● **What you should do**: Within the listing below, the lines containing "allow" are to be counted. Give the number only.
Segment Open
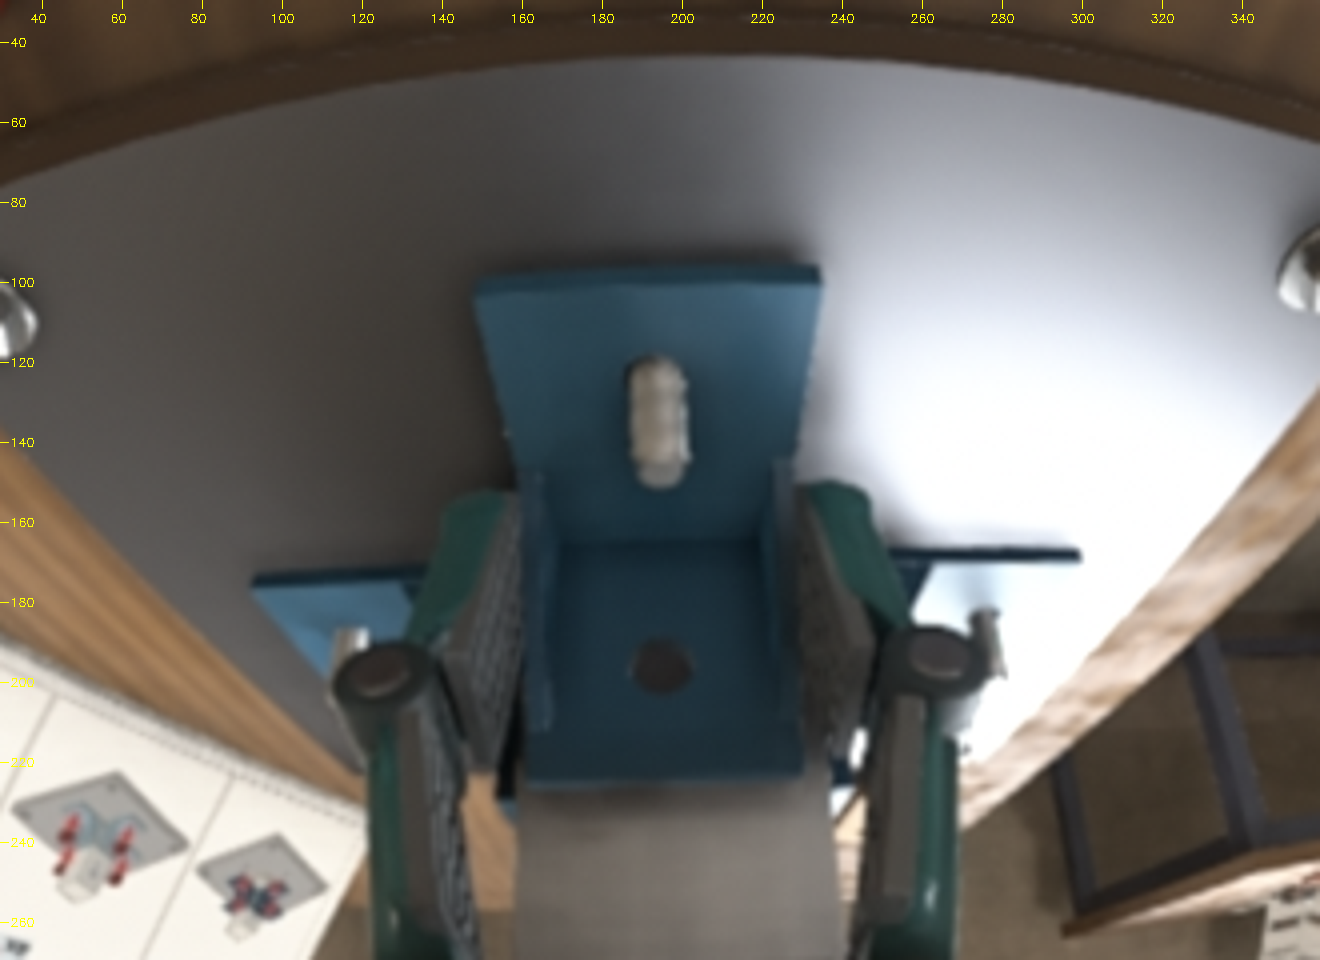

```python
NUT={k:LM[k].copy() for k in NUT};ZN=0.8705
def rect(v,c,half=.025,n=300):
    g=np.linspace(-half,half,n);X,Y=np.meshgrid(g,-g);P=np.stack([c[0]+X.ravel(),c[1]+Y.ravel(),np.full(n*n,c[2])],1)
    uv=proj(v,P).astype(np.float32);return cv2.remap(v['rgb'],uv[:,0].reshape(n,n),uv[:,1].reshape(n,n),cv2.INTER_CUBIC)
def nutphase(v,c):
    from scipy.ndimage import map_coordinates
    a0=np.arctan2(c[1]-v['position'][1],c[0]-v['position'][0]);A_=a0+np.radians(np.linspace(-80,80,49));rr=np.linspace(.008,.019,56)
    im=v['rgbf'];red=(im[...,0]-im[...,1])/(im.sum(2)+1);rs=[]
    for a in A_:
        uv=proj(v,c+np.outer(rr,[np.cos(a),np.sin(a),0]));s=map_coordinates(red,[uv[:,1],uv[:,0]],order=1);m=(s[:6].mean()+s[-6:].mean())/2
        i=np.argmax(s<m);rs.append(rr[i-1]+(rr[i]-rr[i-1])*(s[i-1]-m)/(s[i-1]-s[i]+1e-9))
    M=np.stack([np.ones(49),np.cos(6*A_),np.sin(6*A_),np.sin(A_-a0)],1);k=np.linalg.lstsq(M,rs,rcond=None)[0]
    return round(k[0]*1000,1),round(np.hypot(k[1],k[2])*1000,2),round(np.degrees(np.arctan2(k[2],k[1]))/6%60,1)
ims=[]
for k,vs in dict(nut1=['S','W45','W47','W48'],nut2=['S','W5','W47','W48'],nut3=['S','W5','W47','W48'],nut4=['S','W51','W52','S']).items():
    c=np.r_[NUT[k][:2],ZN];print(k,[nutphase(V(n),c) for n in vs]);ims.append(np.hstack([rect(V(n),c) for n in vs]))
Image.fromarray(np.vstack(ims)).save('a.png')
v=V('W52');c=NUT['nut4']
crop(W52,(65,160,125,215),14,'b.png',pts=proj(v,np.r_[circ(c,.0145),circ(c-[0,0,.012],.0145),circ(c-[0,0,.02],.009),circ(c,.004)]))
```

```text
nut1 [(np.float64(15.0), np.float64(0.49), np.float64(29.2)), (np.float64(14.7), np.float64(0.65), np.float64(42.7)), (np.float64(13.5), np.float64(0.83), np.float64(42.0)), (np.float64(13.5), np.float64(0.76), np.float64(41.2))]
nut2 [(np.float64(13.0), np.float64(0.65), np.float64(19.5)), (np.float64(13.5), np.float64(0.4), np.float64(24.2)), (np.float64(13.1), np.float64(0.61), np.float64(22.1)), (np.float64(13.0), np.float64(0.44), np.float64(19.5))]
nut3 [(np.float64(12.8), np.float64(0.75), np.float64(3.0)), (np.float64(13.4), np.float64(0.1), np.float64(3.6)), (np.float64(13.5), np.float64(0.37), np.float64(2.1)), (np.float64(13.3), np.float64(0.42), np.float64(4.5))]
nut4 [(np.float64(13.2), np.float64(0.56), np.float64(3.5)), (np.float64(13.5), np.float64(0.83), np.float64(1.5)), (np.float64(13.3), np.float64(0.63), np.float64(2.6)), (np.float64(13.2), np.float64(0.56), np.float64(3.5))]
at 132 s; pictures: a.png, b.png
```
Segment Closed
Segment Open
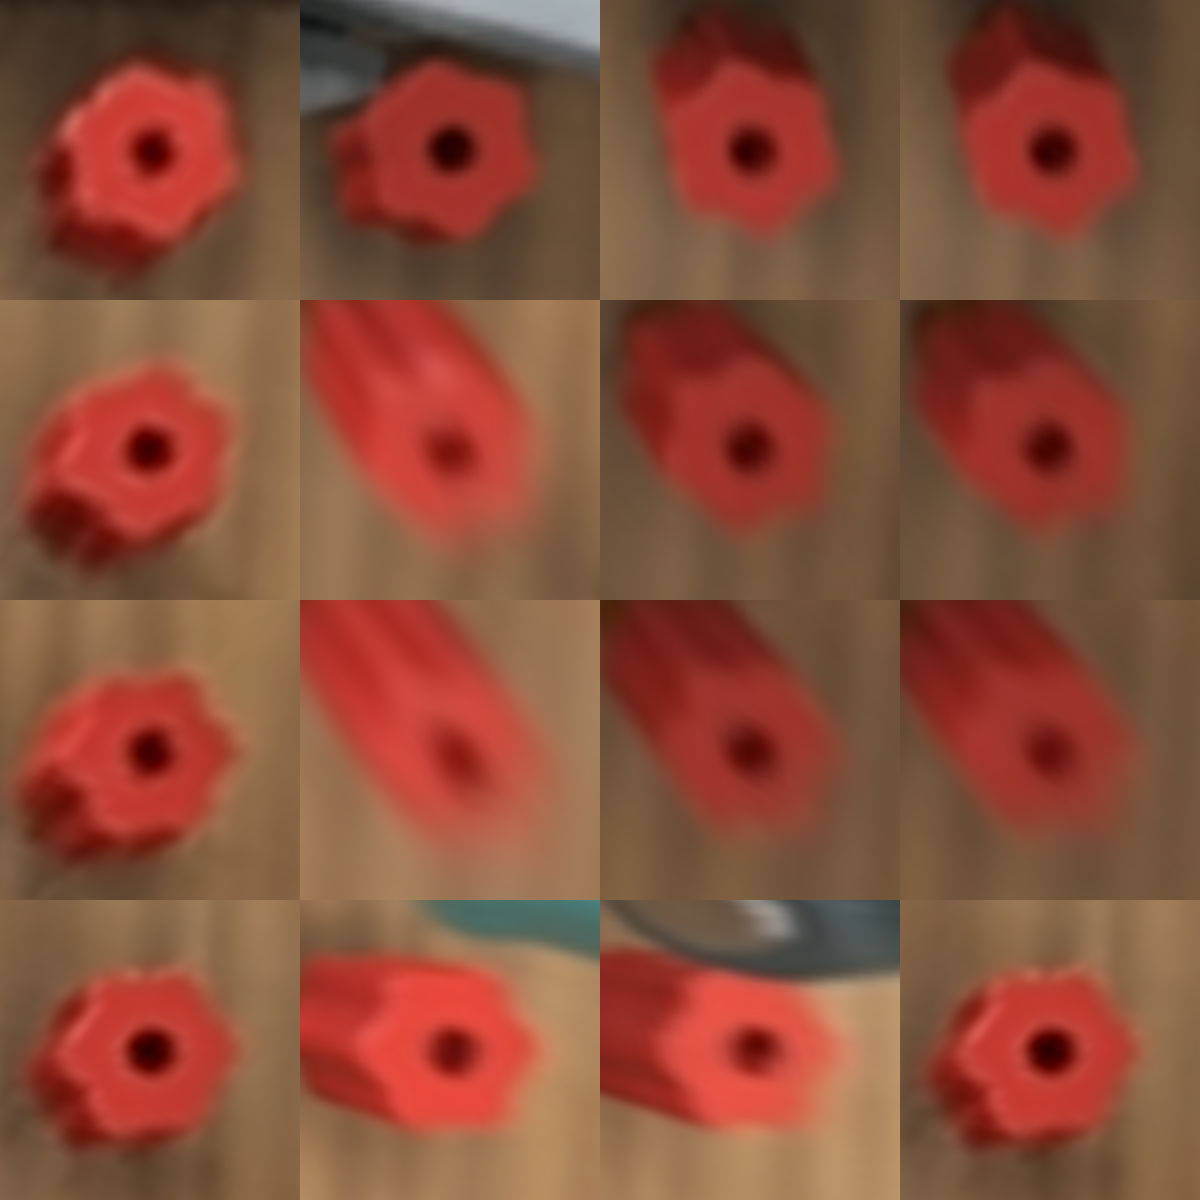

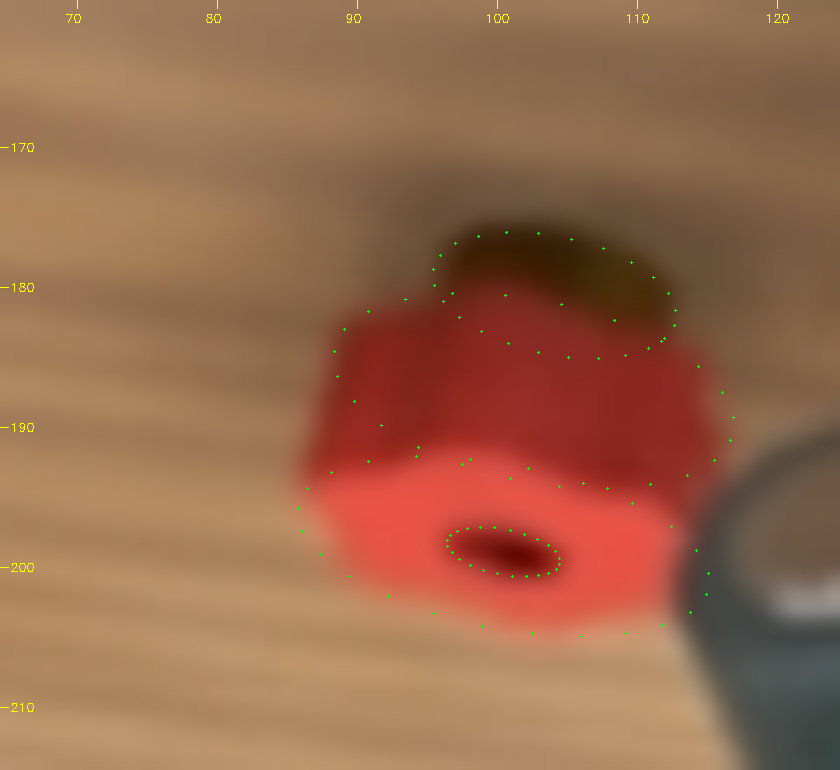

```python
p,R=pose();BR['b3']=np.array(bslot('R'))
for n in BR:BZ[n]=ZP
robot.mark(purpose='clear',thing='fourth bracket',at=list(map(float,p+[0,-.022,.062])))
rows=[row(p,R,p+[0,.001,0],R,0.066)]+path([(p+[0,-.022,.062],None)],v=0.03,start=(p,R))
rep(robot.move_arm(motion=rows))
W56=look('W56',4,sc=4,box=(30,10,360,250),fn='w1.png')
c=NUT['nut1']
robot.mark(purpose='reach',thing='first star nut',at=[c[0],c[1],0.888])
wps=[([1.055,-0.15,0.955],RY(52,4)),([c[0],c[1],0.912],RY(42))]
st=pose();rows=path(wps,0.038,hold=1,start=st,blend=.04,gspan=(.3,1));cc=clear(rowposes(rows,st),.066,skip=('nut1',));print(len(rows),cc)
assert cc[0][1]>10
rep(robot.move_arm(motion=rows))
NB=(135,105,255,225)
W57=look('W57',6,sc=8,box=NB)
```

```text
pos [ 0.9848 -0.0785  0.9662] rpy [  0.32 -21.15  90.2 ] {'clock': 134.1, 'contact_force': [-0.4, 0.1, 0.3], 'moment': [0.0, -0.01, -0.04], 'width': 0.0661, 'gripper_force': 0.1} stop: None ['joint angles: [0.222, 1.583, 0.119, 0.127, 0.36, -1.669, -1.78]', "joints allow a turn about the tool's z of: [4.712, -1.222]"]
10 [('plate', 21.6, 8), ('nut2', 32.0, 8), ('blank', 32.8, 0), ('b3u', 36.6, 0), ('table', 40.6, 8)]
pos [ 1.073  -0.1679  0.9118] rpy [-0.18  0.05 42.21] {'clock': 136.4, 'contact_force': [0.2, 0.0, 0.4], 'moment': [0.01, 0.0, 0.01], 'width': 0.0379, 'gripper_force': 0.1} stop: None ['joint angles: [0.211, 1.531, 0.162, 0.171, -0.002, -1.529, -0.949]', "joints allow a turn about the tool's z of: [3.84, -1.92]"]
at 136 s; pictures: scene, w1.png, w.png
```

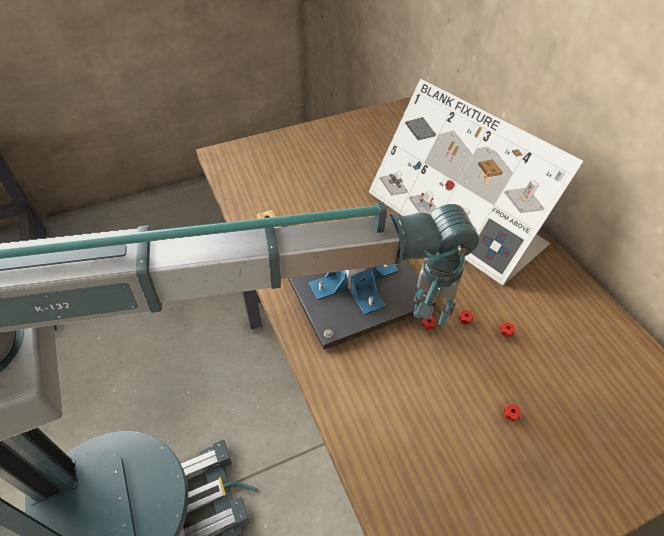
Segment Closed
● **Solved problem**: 2